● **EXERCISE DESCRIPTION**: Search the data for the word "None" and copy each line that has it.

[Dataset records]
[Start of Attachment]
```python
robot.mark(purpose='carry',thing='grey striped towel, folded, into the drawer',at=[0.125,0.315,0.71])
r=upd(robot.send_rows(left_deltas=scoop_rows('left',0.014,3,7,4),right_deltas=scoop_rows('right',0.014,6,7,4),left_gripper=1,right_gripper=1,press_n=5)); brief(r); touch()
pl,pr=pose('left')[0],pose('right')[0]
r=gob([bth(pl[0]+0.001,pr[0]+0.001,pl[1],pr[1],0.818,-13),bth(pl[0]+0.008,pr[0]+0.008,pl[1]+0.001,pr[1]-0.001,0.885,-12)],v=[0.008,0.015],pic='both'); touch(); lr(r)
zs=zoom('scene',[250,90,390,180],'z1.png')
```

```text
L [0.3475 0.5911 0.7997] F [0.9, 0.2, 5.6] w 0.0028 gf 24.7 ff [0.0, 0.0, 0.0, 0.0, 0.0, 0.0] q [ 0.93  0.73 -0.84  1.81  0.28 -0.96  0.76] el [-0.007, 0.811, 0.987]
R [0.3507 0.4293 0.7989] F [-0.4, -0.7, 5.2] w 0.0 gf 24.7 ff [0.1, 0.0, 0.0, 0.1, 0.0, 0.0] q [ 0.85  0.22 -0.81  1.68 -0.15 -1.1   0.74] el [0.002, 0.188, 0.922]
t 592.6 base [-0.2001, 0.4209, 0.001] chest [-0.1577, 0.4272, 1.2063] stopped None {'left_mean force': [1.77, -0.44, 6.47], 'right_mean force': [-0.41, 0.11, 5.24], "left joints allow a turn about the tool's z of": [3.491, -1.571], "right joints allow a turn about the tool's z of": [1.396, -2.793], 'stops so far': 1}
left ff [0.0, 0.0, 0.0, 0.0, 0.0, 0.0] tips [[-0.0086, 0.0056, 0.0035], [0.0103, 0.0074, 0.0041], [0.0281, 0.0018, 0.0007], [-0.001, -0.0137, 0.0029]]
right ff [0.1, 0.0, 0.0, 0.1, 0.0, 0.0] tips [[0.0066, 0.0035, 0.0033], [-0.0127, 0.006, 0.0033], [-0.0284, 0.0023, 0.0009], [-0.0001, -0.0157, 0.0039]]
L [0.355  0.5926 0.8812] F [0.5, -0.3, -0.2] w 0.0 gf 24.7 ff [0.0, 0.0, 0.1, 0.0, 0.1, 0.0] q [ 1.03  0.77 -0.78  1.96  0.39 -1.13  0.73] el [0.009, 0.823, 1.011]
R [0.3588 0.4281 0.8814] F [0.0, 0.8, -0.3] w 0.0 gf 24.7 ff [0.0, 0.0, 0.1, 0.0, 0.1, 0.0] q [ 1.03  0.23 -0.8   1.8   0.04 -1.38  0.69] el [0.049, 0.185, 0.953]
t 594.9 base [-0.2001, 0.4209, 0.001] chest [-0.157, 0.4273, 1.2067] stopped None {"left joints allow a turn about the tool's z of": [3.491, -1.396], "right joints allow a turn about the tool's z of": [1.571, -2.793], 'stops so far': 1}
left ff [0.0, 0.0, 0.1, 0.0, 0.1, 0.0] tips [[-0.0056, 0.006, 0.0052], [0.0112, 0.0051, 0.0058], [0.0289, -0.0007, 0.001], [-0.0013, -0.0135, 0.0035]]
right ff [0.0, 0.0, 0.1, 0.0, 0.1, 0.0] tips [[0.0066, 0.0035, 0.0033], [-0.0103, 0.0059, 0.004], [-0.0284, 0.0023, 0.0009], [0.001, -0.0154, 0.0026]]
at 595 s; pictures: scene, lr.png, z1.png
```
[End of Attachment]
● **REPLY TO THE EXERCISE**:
t 592.6 base [-0.2001, 0.4209, 0.001] chest [-0.1577, 0.4272, 1.2063] stopped None {'left_mean force': [1.77, -0.44, 6.47], 'right_mean force': [-0.41, 0.11, 5.24], "left joints allow a turn about the tool's z of": [3.491, -1.571], "right joints allow a turn about the tool's z of": [1.396, -2.793], 'stops so far': 1}
t 594.9 base [-0.2001, 0.4209, 0.001] chest [-0.157, 0.4273, 1.2067] stopped None {"left joints allow a turn about the tool's z of": [3.491, -1.396], "right joints allow a turn about the tool's z of": [1.571, -2.793], 'stops so far': 1}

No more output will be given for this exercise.